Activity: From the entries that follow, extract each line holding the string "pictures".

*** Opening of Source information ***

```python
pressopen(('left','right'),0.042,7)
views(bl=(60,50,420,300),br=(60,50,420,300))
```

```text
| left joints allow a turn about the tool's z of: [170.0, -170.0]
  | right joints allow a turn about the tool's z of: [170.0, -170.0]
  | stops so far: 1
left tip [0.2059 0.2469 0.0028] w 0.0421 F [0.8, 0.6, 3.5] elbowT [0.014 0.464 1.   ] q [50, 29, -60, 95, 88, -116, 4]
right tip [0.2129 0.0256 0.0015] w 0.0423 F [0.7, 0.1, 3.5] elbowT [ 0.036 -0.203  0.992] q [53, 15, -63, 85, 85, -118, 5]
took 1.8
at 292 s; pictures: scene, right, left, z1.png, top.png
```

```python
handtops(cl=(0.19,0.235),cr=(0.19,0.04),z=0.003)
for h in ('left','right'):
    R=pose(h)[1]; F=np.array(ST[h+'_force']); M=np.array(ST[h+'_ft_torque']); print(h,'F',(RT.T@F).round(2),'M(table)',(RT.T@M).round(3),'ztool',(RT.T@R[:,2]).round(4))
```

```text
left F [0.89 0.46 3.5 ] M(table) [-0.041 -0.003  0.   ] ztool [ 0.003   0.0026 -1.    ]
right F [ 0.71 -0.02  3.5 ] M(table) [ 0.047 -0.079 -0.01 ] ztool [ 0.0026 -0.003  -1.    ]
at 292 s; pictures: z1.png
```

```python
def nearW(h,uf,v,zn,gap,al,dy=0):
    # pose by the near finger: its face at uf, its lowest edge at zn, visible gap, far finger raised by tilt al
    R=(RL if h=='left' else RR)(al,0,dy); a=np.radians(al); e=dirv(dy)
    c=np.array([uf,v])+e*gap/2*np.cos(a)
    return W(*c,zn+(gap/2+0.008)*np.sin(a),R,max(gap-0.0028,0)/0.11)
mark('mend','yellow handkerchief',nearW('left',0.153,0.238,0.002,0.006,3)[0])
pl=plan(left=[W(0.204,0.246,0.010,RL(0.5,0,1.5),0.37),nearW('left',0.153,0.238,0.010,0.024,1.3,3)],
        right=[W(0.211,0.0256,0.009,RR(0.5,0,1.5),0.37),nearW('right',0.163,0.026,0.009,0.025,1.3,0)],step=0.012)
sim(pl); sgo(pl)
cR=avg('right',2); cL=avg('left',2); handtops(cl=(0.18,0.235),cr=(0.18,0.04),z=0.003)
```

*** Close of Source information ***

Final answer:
at 292 s; pictures: scene, right, left, z1.png, top.png
at 292 s; pictures: z1.png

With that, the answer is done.